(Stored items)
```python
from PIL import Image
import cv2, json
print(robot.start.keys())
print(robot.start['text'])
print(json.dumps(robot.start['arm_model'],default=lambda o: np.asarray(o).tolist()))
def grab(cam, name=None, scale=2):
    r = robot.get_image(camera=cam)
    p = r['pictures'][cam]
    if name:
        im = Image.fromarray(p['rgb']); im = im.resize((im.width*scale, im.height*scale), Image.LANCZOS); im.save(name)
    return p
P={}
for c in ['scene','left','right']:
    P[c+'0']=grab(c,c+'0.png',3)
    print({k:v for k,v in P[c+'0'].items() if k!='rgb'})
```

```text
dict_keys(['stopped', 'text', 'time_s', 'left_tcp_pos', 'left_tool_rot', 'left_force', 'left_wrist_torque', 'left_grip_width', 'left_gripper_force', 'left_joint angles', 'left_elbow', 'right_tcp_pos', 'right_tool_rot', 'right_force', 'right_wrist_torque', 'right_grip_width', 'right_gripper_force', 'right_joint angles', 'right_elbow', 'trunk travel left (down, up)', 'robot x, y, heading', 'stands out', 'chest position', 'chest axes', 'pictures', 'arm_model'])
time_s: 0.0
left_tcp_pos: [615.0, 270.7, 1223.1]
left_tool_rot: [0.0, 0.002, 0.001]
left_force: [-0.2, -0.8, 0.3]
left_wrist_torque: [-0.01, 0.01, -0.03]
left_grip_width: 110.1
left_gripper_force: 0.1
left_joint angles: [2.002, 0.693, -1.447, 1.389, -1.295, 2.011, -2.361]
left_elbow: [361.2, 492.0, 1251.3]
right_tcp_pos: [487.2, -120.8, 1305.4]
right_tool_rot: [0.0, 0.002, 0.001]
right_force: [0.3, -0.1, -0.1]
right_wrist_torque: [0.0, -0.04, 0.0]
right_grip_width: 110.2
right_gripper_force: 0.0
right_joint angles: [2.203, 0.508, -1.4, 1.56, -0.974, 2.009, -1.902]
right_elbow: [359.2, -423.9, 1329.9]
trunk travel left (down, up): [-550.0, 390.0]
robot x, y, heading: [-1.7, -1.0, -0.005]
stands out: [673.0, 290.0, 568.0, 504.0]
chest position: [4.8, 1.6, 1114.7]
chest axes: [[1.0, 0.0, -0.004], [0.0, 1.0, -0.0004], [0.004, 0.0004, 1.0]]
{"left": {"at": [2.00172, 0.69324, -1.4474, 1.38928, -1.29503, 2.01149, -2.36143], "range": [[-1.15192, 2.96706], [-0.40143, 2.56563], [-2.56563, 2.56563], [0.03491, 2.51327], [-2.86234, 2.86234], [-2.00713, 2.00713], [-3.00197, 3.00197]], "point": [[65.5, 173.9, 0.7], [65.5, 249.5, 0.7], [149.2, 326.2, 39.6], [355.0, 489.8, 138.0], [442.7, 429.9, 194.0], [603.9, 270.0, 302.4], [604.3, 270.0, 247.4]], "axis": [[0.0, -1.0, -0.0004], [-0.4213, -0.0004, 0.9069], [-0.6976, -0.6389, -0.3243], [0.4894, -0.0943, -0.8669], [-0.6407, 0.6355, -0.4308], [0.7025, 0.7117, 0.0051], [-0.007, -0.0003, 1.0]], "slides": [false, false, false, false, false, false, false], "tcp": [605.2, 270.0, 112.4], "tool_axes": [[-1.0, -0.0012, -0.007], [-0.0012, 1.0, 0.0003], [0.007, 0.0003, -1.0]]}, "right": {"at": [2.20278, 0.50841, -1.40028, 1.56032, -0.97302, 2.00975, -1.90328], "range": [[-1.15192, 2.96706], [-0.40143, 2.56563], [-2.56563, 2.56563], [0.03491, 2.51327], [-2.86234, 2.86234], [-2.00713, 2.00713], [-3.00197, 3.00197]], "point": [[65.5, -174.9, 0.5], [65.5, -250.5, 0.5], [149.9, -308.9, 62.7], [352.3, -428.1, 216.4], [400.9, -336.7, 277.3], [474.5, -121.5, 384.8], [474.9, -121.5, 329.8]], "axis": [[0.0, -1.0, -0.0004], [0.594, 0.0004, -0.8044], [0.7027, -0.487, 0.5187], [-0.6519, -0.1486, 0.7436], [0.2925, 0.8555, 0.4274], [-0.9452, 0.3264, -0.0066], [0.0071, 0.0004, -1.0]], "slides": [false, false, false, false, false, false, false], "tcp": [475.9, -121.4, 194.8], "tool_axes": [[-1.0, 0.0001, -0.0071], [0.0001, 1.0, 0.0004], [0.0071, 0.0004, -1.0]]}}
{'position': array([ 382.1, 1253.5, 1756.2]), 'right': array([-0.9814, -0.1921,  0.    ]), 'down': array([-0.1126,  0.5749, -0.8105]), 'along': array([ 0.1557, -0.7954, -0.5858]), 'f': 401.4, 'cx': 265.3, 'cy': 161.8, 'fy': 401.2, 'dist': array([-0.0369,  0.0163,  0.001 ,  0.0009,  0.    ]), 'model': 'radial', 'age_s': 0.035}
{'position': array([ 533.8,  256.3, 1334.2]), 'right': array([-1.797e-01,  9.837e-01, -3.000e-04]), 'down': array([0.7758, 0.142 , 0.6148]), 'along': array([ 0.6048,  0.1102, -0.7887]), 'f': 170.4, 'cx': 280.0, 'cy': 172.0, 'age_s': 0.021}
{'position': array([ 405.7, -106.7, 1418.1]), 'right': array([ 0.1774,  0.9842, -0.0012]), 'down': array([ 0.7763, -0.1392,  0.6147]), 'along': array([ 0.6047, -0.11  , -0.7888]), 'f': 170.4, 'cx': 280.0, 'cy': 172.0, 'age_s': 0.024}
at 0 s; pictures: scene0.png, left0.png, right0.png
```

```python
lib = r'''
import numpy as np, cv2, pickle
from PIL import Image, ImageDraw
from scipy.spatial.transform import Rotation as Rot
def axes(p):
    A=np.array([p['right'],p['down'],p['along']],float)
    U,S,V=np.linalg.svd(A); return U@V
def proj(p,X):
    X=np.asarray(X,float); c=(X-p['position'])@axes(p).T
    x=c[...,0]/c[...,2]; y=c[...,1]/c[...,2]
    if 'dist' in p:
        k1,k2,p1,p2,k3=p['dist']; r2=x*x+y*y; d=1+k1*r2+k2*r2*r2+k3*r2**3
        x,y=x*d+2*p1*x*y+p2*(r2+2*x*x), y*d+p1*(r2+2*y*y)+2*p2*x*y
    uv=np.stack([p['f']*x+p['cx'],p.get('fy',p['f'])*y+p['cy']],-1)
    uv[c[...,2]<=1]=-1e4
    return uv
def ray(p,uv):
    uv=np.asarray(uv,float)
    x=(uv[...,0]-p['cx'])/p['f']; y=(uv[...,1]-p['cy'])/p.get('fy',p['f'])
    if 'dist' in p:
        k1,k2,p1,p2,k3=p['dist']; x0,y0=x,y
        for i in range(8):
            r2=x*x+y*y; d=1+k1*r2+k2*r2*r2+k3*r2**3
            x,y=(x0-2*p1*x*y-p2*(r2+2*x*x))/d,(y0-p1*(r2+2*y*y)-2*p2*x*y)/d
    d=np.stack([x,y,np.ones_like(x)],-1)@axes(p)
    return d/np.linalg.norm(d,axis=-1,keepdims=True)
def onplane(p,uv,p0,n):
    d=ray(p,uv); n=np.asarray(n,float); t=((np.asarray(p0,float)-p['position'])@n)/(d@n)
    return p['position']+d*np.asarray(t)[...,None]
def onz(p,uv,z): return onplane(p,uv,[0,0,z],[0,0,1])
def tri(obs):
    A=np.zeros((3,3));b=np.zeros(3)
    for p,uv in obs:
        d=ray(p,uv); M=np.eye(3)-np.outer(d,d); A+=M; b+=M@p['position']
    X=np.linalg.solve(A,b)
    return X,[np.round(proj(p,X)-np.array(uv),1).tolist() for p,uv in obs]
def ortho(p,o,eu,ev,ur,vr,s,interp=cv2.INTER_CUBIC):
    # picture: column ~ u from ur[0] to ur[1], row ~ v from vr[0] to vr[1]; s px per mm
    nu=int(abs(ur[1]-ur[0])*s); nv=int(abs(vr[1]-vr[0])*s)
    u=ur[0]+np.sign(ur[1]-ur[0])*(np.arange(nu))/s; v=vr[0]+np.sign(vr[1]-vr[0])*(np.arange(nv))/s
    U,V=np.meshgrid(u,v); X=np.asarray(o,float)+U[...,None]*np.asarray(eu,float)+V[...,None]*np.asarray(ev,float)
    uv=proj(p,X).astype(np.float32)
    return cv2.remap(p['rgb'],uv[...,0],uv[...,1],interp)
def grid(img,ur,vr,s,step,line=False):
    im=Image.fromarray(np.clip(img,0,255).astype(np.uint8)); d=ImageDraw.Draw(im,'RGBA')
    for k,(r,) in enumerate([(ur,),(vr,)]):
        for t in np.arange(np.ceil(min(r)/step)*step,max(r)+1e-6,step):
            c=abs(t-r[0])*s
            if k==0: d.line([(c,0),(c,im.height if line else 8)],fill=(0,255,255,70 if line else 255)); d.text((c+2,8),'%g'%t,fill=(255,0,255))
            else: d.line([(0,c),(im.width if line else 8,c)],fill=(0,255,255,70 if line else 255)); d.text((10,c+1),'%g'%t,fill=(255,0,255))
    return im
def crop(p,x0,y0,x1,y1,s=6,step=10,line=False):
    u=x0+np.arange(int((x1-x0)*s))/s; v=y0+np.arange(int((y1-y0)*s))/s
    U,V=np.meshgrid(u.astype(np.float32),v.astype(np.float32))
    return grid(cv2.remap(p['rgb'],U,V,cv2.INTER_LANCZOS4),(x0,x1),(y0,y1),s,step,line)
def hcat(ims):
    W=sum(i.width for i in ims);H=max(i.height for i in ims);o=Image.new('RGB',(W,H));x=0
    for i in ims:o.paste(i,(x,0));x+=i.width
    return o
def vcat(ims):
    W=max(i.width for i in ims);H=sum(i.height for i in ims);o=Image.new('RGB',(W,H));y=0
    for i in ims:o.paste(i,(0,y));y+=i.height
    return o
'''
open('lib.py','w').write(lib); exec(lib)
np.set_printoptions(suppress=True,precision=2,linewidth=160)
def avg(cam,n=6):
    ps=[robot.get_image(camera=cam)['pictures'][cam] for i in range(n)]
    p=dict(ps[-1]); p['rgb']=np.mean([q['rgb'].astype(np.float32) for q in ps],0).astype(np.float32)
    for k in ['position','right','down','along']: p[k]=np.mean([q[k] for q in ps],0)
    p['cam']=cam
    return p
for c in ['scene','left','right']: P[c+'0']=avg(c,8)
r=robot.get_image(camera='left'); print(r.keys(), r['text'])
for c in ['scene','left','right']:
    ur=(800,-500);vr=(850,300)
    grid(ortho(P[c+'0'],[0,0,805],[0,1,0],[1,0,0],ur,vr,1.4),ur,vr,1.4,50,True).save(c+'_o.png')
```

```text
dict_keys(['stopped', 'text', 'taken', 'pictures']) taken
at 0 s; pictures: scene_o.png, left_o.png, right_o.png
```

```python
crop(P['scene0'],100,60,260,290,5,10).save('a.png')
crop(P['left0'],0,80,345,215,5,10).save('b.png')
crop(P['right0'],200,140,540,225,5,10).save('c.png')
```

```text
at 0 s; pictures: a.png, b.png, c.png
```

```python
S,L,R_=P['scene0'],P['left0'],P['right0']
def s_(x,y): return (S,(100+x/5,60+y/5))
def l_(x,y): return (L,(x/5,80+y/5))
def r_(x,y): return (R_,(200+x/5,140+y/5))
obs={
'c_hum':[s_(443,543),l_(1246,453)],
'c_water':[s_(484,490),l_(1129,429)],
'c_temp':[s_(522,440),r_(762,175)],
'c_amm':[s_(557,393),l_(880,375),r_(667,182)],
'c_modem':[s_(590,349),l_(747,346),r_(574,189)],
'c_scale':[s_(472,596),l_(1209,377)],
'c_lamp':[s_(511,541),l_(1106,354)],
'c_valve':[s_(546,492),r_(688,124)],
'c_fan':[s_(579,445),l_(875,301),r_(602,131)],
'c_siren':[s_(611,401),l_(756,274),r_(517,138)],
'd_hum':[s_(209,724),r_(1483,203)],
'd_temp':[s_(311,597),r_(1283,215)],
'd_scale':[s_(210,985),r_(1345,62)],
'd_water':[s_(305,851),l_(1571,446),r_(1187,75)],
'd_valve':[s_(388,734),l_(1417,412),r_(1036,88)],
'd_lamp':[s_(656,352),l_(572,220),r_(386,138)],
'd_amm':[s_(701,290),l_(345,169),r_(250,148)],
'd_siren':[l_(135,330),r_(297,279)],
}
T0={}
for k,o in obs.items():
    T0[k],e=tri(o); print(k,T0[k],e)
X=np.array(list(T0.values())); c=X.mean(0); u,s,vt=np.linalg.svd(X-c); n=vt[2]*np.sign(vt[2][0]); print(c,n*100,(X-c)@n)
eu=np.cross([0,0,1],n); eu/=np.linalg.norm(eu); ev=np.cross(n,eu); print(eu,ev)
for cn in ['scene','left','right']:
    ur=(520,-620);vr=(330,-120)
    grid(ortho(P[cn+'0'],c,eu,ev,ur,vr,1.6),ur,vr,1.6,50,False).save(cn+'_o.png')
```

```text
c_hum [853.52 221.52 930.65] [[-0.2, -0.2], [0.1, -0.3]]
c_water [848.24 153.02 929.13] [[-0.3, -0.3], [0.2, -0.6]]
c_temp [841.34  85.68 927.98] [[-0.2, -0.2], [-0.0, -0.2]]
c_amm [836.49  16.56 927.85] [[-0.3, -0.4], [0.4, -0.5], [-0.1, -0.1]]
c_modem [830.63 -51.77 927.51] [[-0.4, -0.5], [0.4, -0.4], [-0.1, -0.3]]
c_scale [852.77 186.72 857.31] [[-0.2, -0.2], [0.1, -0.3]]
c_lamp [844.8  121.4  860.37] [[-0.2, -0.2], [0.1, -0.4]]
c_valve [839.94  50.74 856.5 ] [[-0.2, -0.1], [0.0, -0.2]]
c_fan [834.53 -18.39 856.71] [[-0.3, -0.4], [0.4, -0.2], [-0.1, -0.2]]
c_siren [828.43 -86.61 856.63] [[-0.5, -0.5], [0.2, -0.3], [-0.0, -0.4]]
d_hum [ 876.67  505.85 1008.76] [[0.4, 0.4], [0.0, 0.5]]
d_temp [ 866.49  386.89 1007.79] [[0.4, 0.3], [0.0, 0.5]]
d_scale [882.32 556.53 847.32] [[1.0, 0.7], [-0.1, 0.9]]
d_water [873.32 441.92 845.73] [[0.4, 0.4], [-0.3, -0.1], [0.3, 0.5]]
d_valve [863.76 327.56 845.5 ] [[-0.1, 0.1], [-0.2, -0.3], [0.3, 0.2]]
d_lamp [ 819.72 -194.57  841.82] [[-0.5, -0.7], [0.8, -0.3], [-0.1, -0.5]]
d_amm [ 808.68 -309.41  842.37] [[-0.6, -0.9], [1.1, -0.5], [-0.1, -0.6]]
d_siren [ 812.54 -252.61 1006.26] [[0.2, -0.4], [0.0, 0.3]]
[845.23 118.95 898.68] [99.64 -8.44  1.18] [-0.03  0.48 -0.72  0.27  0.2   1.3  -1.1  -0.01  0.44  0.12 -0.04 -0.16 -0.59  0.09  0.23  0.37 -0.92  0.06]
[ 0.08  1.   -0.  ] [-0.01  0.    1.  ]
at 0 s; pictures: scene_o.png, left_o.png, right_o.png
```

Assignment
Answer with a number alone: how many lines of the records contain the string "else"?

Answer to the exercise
2